December 23, 2004 Archives

oh man

posted by tom / December 23, 2004 / 3 comments /

Things aren't exactly busy at work, so I just fired up a game of Halo. I got beat, badly, by virtually everyone in the last round. But that's not the problem. One of the competitors was twelve. And, when it was all over, the winner (not the twelve year old, although he beat me too) said, "You suck, old guys! You suck!"

Hard to argue with that.

...and its antidote

posted by tom / December 23, 2004 / 2 comments /

Good for the EFF. They've put some money behind an open-source project called Tor that might do a lot to stymy anti-P2P efforts. It's basically a SOCKS proxy -- install it on your computer (linux, windows, os x) and you'll join an ad-hoc P2P routing network. When you send a request from a given application -- your web browser, IM, BitTorrent, almost anything -- it'll be encrypted and sent through a random series of peers in the network to disguise where it's coming from. This isn't foolproof, for a number of reasons that are better explained by the project wiki, but it'll be fine for most uses.
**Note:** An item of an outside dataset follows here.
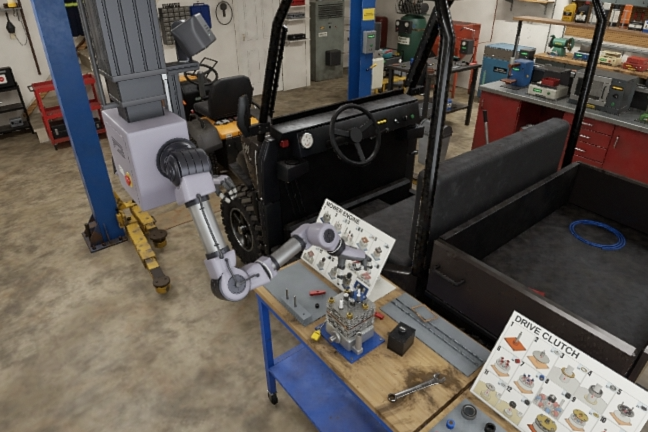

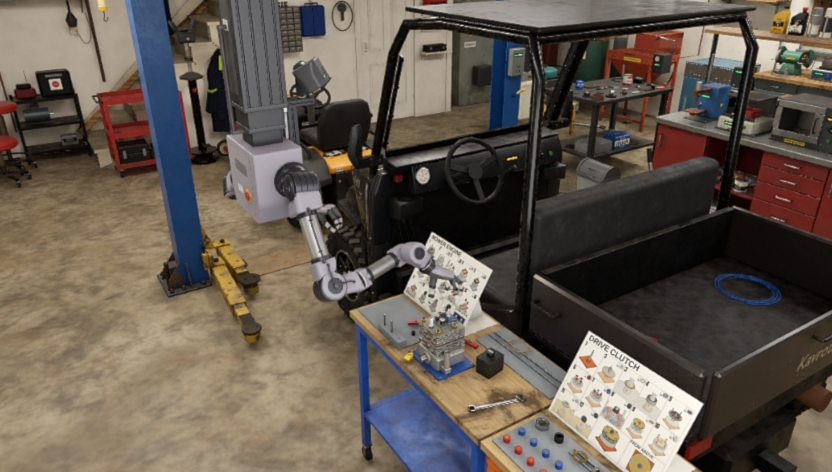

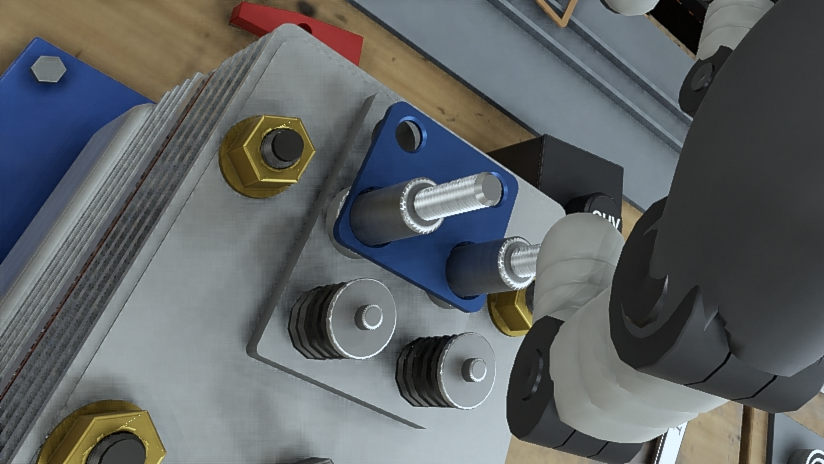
However, Tor is also a potential liability: while the whole point of the system is that a user doesn't know what traffic is going through his system, that doesn't mean the law won't try to hold you responsible for it. Some Tor users have reported getting C&D letters for traffic that didn't belong to them. It seems unlikely that you could be held responsible for other people's traffic that gets routed through your system -- industry lawyers have tried this already, and the courts, realizing that it could mean the end of the internet, have arrived at an at least somewhat-agreeable detente with the ISPs. However, you probably don't want to be the first person to go through the process of confirming my hunch. So: caveat emp-Tor.

mpaa prosecution update

posted by tom / December 23, 2004 / 5 comments /

More details of the MPAA's current campaign against BitTorrent are emerging. A cease & desist letter has leaked, addressed to the owners of demonoid.com. A couple of things jump out:

  • The identities of demonoid's owners aren't known by the letter writers. The letter was sent to their ISP with a request that it be forwarded. Presumably this information would be subpoenaed when and if the MPAA decides to proceed with litigation. I haven't been keeping up with the state-of-the-art in DMCA interpretation, but the fact that they don't yet have these guys' names is encouraging.
  • Although demonoid was certainly trading pirate material, actual evidence of infringement may be scarce. There's a warning in the letter not to destroy any evidence. If demonoid's owners were smart they just ran the tracker and didn't host any seeds (content). BitTorrent's pseudo-centralized, yet peer-to-peer nature means that the folks with the most important functional role in the distribution network may not be legally culpable.
  • The letter-writers aren't very tech savvy. They repeatedly refer to an IP address that, by definition, cannot exist (66.250.450.10), and their list of infringing works includes a .nfo file (a metadata text file created by the original pirate, to which they presumably have no copyright claim), plus the listing of an archive AND its extracted contents -- it seems like they probably don't understand what all these files are
  • The list of infringing files is depressing for two reasons. First, they include recently-aired broadcast television shows like Desperate Housewives. The law's unambiguous on this: the networks own these shows and have a right to control how they're disseminated. Still, they're broadcast for free over the airwaves, and it would have been nice if ABC/Disney had elected to grant (or continue to implicitly allow) some limited license allowing the transfer of these shows temporarily -- until the DVD release, perhaps. My worry is that a poorly-constructed court decision or piece of legislation could have negative effects on other kinds of fair use (like my beloved TiVo).

    Finally, the other depressing aspect of this is that someone might be going to jail or driven into bankruptcy for pirating the Garfield movie. How do you ask a man to be the first to go to jail for a shitty, shitty movie?